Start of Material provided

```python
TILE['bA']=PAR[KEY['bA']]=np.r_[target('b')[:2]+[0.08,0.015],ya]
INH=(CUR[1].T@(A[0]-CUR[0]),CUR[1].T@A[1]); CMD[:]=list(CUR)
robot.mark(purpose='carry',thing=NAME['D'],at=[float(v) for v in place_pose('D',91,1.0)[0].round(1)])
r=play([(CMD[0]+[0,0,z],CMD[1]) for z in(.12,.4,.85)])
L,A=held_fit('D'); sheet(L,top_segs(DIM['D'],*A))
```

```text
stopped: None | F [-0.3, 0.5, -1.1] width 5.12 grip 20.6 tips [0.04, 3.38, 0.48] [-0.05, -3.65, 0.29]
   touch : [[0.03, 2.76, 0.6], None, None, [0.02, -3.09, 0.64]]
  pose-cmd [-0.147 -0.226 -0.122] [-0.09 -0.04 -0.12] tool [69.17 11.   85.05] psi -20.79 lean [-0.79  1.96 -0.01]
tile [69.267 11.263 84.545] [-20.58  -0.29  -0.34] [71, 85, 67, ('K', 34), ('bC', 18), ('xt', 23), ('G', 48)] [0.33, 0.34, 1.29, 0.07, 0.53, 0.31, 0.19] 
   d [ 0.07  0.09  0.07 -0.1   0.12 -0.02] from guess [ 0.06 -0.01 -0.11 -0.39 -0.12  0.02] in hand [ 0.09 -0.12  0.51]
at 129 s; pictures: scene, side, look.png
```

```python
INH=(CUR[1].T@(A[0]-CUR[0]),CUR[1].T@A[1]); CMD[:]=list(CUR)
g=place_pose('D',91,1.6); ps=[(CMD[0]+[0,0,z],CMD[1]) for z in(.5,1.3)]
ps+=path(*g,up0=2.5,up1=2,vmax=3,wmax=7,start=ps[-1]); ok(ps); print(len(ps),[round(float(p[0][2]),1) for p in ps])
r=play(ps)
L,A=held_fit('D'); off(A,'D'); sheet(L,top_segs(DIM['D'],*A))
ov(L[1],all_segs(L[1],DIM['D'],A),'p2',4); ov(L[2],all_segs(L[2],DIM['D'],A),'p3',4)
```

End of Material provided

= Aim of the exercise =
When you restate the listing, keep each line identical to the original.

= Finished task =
```python
TILE['bA']=PAR[KEY['bA']]=np.r_[target('b')[:2]+[0.08,0.015],ya]
INH=(CUR[1].T@(A[0]-CUR[0]),CUR[1].T@A[1]); CMD[:]=list(CUR)
robot.mark(purpose='carry',thing=NAME['D'],at=[float(v) for v in place_pose('D',91,1.0)[0].round(1)])
r=play([(CMD[0]+[0,0,z],CMD[1]) for z in(.12,.4,.85)])
L,A=held_fit('D'); sheet(L,top_segs(DIM['D'],*A))
```

```text
stopped: None | F [-0.3, 0.5, -1.1] width 5.12 grip 20.6 tips [0.04, 3.38, 0.48] [-0.05, -3.65, 0.29]
   touch : [[0.03, 2.76, 0.6], None, None, [0.02, -3.09, 0.64]]
  pose-cmd [-0.147 -0.226 -0.122] [-0.09 -0.04 -0.12] tool [69.17 11.   85.05] psi -20.79 lean [-0.79  1.96 -0.01]
tile [69.267 11.263 84.545] [-20.58  -0.29  -0.34] [71, 85, 67, ('K', 34), ('bC', 18), ('xt', 23), ('G', 48)] [0.33, 0.34, 1.29, 0.07, 0.53, 0.31, 0.19] 
   d [ 0.07  0.09  0.07 -0.1   0.12 -0.02] from guess [ 0.06 -0.01 -0.11 -0.39 -0.12  0.02] in hand [ 0.09 -0.12  0.51]
at 129 s; pictures: scene, side, look.png
```

```python
INH=(CUR[1].T@(A[0]-CUR[0]),CUR[1].T@A[1]); CMD[:]=list(CUR)
g=place_pose('D',91,1.6); ps=[(CMD[0]+[0,0,z],CMD[1]) for z in(.5,1.3)]
ps+=path(*g,up0=2.5,up1=2,vmax=3,wmax=7,start=ps[-1]); ok(ps); print(len(ps),[round(float(p[0][2]),1) for p in ps])
r=play(ps)
L,A=held_fit('D'); off(A,'D'); sheet(L,top_segs(DIM['D'],*A))
ov(L[1],all_segs(L[1],DIM['D'],A),'p2',4); ov(L[2],all_segs(L[2],DIM['D'],A),'p3',4)
```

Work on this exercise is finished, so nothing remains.